Enemigos frente a frente
Aquel día, en el Congreso de los Diputados, había sesión de control. Durante toda la mañana, el presidente del gobierno había tenido que responder a las tediosas preguntas de los portavoces de la oposición.
—¿Por qué ha incumplido todos y cada uno de los puntos de su programa electoral, señor presidente?
—Usted sabe tan bien como yo que no siempre es posible cumplir las promesas electorales.
—Pero es que su gobierno no sólo no las ha cumplido, es que ha hecho justamente lo contrario.
—He hecho lo que debía hacerse por el bien de España.

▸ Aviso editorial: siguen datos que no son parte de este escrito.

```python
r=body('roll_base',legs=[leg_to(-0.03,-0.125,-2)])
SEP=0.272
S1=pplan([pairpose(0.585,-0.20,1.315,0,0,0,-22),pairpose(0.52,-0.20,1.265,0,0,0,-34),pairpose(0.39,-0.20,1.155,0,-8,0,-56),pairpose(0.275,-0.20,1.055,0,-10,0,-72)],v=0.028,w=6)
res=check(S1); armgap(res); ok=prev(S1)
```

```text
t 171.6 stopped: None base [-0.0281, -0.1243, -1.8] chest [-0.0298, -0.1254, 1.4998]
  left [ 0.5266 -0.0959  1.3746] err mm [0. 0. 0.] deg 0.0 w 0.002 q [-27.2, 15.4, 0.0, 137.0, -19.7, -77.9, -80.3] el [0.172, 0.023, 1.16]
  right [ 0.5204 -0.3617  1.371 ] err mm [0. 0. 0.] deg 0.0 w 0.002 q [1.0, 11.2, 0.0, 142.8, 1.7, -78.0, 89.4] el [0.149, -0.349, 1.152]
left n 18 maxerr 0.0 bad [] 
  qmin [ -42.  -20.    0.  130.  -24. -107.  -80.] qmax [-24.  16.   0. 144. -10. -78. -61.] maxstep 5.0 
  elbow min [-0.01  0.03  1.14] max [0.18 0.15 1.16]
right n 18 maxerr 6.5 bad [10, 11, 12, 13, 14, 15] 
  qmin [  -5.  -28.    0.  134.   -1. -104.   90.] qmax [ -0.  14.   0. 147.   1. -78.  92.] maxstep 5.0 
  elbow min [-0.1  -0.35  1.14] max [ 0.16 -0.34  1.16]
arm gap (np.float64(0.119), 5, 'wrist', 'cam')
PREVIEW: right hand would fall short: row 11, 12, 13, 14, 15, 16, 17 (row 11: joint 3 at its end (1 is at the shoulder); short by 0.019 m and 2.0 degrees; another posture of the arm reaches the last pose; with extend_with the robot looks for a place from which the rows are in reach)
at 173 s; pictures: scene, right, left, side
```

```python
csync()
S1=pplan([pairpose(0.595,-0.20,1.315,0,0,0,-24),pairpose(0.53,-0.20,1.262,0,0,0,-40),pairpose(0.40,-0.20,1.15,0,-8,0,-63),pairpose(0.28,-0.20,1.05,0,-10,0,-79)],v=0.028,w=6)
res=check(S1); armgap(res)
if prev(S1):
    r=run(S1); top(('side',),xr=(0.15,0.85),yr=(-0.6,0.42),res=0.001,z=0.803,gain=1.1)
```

—Pues España está peor que nunca.
El debate seguía y seguía como un diálogo de sordos o un intercambio de pelotas en un partido de ping-pong, con el rumor de las manifestaciones que se desarrollaban en los alrededores del Congreso (Salvo en la fachada principal, donde está prohibido por ley) y de las cargas policiales (El despliegue policial era tal, que tocaban a policía y medio por manifestante) contra ellas como ruido de fondo.
—Esto es tedioso—murmuró el presidente al oído de su ministro de Hacienda, el calvo M—. La democracia es el sistema de gobierno más ineficaz y oneroso de la historia ¿No sería mejor dar un golpe de Estado y gobernar por decreto? Ganaríamos en eficacia, en tiempo y en dinero.
—Ya lo intentamos, honorable doctor—respondió el calvo M en el mismo tono confidencial el calvo M, en el mismo tono confidencial y con suma reverencia; pues bajo las facciones hábilmente simuladas con maquillaje y postizos del presidente del gobierno se ocultaba el rostro del hombre más poderoso del mundo, aquél a quien él había jurado devoción y fidelidad eterna: ¡El misterioso Doctor Mercado!—. ¿Recuerda el 23-F? Pero no acabó de salir bien. Se complicaron demasiado las cosas. Es mejor así, créame. Será engorroso, pero bajo una apariencia de democracia que nos protege podemos hacer lo que nos da la gana, orque nadie quiere pasar por antidemócrata, así que nadie se atreverá nunca a combatirnos hasta las últimas consecuencias. Y mientras tanto ponemos el poder económico, que es el que importa, en manos de organismos técnicos dirigidos por cargos no electos, o en manos del sector privado. Utilizamos el mito de la democracia para acabar con la democracia ¿no es un plan genial?
—Por supuesto. Porque es un plan mío. Pero estos trámites de pantomima siguen aburriéndome profundamente.
—A las dos tendremos un descanso, honorable doctor.
—Quiero que entonces tengamos una reunión secreta en mi despacho del Congreso.
—Siempre a vuestras órdenes, honorable doctor.
Y efectivamente, cuando a las dos se levantó la sesión hasta las cuatro de la tarde, el presidente se retiró a su despacho en el congreso, seguido por sus ministros de Economía, Hacienda, Interior y Cultura.
—Que nadie nos moleste hasta las cuatro, señorita—le dijo el presidente a su secretaria.
—Sí, señor presidente—respondió ésta.
Cuando la puerta del despacho se cerró la secretaria, sin ser consciente de lo que hacía, llamó a uno de los ujieres por el intercomunicador. Uno muy específico.
—El presidente está reunido—dijo.
No obtuvo respuesta, pero al instante siguiente el ujier en cuestión entraba en su antedespacho, portando en las manos una caja de cartón de las que contienen dosieres de documentos.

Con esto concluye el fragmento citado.